“Super Junesday” Marks Uneven Debut for Large Scale Mail-in Voting

Yesterday’s primary elections were a referendum on the nation’s readiness for mail-in voting in November’s general election as much as the candidates themselves— and the results were middling.

In remote voting’s first big test of 2020, eight states and the District of Columbia went to the polls yesterday. Five of those states had pushed back their primaries to June 2 due to the pandemic.

The nation’s patchwork of “no-excuse” absentee voting, mail-in voting and early voting has been complicated by politics, legal questions, ballot delivery delays as the Postal Service struggles to keep up and other logistical challenges.

As local officials encouraged voters to participate in expanded mail-in-balloting, pandemic voting protocols included social distancing at the polls, waived absentee-excuse rules, and in DC, allowing voters to cast their ballot at any polling place in the city.

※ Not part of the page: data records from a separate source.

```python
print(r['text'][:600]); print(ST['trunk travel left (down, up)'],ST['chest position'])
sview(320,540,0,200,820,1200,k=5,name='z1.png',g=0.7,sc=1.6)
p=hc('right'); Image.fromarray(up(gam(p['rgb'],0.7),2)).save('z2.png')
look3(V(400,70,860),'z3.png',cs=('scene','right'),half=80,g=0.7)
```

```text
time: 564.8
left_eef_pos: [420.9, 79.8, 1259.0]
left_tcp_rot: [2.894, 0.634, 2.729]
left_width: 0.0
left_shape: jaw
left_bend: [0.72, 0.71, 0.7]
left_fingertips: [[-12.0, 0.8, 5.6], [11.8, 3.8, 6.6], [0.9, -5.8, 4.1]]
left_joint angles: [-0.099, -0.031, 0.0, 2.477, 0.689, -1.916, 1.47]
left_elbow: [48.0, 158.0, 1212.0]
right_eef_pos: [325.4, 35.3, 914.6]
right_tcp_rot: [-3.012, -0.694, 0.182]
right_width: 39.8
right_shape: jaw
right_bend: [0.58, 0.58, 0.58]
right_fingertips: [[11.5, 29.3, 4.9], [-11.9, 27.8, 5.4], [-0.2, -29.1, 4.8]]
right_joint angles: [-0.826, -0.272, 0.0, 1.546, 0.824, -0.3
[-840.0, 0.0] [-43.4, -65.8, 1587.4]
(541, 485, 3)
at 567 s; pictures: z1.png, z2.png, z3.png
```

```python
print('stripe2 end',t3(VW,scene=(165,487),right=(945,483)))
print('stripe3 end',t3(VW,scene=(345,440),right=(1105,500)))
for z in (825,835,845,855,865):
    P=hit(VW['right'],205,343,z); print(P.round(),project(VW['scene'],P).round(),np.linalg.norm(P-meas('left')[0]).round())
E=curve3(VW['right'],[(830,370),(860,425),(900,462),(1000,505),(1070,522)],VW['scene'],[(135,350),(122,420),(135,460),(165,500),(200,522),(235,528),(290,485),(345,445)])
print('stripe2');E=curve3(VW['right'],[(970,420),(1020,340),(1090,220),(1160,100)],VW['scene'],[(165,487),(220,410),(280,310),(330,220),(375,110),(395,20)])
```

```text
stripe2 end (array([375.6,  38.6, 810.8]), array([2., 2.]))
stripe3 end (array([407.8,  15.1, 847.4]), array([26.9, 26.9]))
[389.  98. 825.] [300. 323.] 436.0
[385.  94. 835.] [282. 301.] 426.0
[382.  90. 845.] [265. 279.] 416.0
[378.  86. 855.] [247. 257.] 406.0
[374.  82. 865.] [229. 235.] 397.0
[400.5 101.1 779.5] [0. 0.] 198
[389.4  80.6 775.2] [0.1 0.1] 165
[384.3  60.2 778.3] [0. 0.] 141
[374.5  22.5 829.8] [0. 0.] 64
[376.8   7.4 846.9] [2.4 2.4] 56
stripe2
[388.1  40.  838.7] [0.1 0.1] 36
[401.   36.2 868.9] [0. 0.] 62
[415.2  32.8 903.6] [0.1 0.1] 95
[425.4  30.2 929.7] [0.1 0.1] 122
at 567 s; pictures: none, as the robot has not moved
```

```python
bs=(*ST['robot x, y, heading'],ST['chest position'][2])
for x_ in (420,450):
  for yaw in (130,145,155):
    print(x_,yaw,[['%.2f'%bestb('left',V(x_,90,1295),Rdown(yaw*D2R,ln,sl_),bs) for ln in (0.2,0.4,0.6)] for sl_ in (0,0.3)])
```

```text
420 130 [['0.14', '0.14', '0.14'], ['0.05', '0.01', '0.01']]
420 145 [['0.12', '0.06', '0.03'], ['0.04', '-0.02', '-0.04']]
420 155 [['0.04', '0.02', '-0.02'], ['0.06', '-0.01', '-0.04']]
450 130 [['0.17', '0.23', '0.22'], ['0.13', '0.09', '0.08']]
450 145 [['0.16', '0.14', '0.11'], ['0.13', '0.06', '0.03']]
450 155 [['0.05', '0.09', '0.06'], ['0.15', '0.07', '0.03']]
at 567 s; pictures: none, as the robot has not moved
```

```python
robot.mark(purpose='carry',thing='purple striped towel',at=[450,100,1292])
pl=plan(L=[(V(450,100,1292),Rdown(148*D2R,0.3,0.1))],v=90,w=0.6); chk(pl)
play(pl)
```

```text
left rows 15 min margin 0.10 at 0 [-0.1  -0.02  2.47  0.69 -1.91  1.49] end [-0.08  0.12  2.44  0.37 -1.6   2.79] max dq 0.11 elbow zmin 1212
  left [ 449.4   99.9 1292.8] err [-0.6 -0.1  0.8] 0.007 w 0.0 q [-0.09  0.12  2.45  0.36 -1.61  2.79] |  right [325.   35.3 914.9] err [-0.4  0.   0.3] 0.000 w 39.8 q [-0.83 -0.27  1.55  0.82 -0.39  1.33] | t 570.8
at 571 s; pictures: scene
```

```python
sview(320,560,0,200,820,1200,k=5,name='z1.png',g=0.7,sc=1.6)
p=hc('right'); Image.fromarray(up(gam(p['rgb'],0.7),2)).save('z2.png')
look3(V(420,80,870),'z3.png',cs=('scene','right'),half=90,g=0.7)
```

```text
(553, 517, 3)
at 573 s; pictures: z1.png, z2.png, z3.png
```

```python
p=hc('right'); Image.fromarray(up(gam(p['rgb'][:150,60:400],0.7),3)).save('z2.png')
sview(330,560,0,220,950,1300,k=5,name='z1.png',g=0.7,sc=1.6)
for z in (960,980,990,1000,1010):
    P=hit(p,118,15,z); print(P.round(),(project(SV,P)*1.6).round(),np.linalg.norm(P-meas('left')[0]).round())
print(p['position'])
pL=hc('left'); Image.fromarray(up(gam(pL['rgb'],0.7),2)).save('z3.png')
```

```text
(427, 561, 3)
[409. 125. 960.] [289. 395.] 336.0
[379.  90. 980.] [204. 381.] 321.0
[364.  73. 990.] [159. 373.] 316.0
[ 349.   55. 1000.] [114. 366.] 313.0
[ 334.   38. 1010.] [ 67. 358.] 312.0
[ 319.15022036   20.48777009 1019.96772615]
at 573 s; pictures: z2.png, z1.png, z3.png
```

Voters encountered failed voting machines in Pennsylvania, thousands of missing mail-in ballots in DC, and long lines in Baltimore exacerbated by reduced polling locations and social distancing. Some polling stations closed well after midnight.

Eighty-six percent fewer voting locations than normal were open in DC, and 90 percent fewer in Indianapolis. Only six voting locations were open in Baltimore.